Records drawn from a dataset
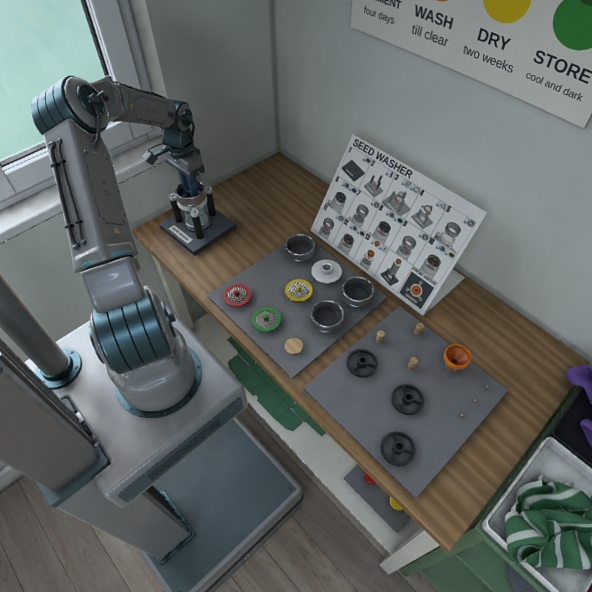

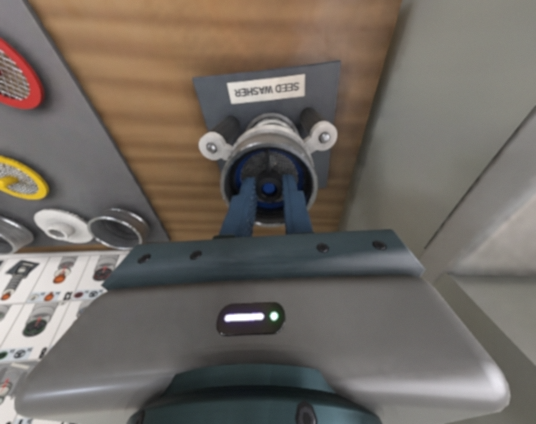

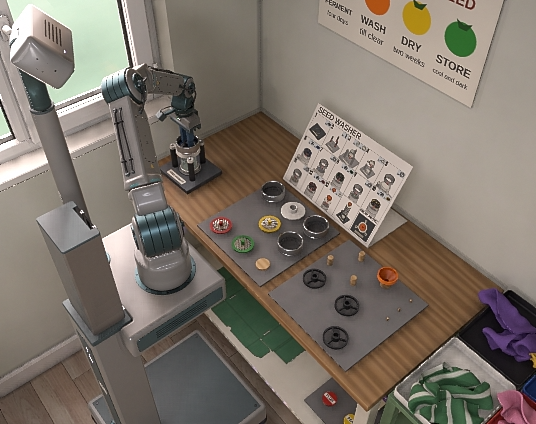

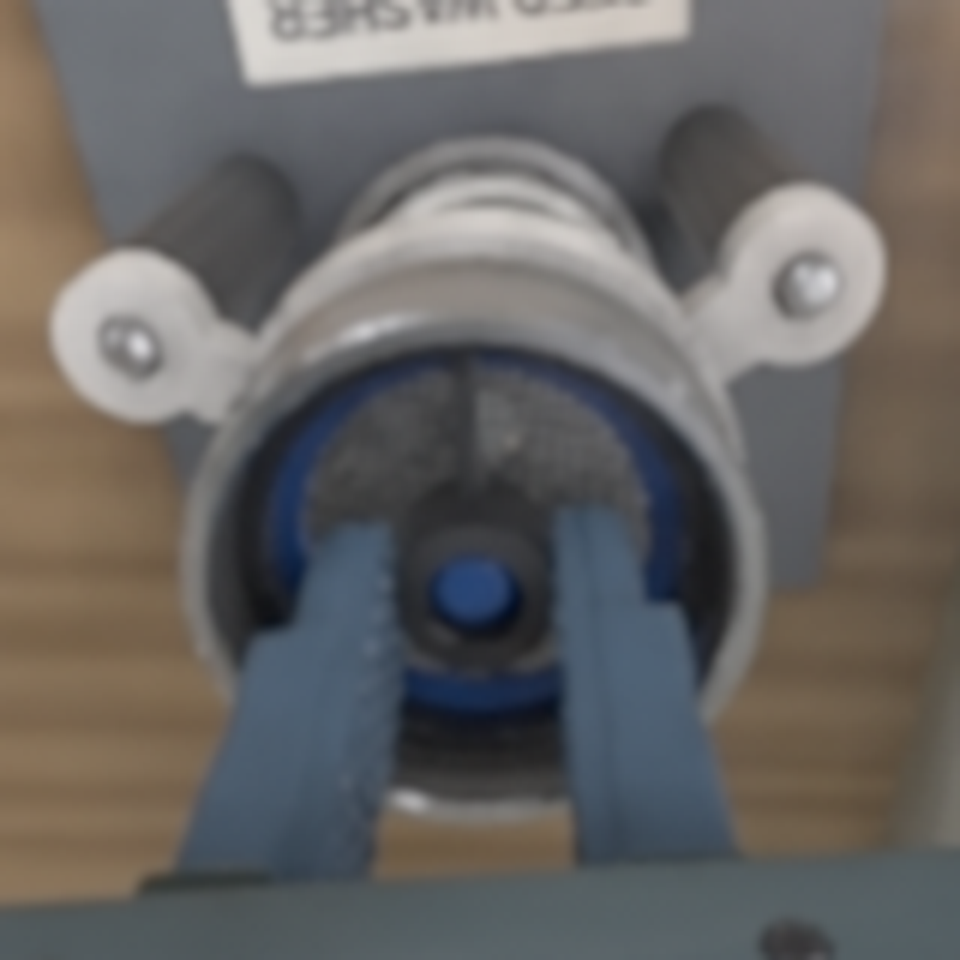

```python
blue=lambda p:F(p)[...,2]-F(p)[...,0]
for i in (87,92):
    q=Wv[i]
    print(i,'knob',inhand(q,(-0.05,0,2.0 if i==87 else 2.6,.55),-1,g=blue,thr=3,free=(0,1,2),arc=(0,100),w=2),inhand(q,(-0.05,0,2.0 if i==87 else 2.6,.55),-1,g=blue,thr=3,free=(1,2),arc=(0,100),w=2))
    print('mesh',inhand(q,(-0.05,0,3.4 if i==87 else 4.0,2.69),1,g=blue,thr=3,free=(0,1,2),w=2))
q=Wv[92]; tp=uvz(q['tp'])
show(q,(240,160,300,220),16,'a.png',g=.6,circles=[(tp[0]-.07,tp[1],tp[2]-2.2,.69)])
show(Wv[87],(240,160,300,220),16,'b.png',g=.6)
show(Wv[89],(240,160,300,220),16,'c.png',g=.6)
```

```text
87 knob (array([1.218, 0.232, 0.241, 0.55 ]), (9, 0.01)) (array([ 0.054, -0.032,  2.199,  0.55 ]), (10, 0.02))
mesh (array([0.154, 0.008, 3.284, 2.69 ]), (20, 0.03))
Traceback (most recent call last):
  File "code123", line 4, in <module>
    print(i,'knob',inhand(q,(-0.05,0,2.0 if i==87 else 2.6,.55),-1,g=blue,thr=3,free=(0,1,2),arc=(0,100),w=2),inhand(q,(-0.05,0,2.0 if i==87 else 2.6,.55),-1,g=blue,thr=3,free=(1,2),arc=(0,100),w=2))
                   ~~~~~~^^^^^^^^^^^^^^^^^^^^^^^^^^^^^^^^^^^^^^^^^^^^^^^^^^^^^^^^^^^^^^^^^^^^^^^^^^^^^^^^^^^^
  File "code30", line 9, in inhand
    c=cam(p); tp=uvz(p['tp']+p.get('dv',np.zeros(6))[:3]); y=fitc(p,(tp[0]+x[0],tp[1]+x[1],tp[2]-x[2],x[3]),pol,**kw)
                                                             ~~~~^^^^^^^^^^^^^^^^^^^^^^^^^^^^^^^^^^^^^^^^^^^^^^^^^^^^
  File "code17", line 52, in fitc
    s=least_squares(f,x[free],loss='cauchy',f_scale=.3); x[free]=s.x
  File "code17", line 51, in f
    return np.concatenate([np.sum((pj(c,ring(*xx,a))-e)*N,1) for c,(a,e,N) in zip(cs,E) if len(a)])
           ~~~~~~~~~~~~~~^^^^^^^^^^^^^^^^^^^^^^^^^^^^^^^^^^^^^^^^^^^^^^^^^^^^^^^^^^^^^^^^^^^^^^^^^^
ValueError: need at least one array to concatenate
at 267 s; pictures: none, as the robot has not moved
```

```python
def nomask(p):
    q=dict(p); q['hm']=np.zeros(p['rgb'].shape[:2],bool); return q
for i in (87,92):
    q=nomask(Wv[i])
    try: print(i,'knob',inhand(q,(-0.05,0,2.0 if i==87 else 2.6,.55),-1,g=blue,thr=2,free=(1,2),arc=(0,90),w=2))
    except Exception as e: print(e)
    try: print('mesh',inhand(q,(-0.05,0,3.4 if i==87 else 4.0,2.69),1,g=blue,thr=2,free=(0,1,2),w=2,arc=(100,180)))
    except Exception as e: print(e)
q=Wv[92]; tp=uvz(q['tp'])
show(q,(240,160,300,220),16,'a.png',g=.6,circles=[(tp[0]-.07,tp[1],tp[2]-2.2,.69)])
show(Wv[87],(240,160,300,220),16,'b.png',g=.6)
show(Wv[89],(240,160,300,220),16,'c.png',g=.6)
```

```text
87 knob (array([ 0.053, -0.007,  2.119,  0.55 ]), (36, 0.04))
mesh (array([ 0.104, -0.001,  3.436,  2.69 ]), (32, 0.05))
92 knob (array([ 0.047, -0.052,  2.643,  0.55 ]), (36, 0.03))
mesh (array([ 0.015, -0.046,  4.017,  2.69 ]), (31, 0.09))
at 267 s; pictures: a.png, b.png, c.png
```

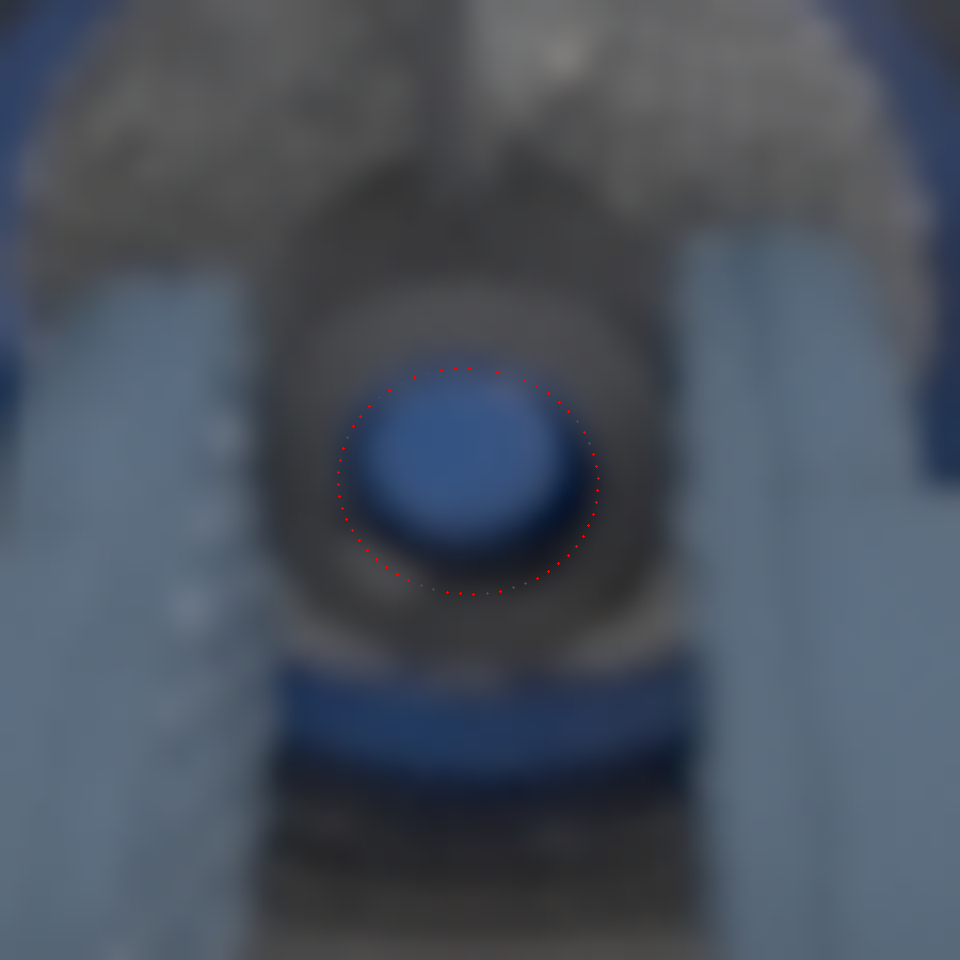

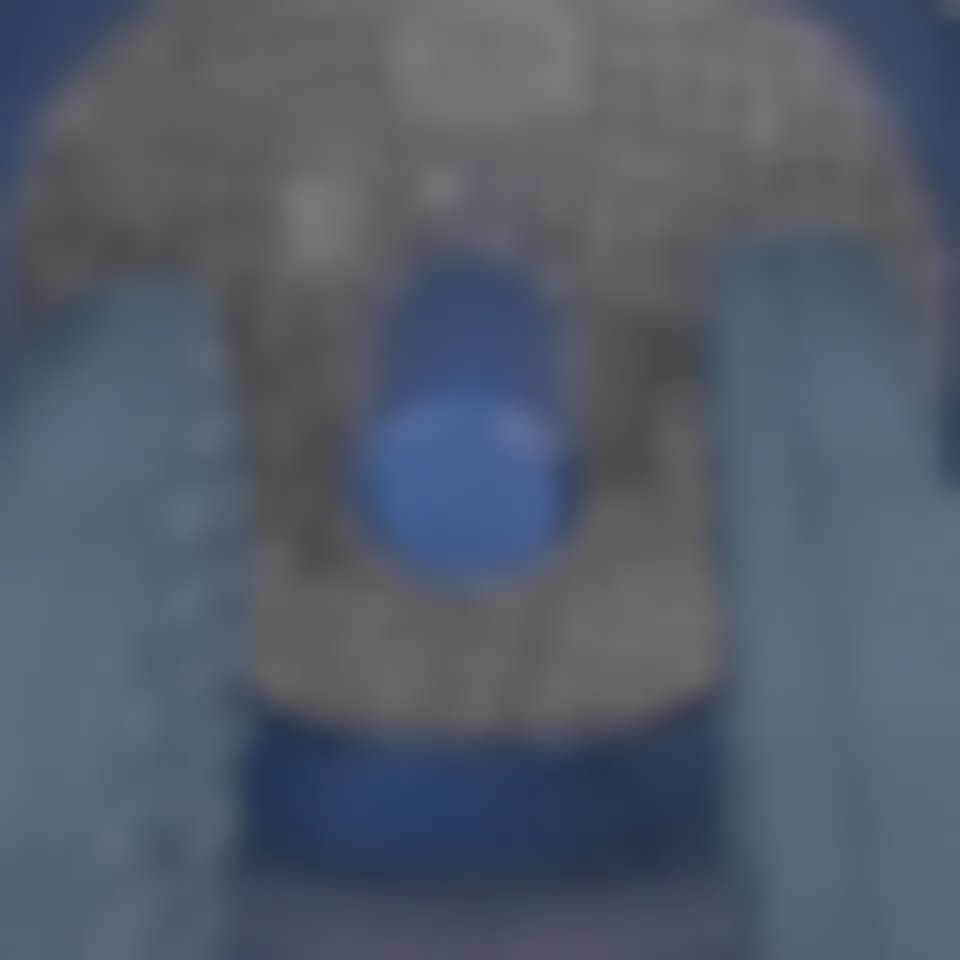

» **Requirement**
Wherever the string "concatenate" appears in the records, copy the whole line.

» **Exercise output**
    return np.concatenate([np.sum((pj(c,ring(*xx,a))-e)*N,1) for c,(a,e,N) in zip(cs,E) if len(a)])
ValueError: need at least one array to concatenate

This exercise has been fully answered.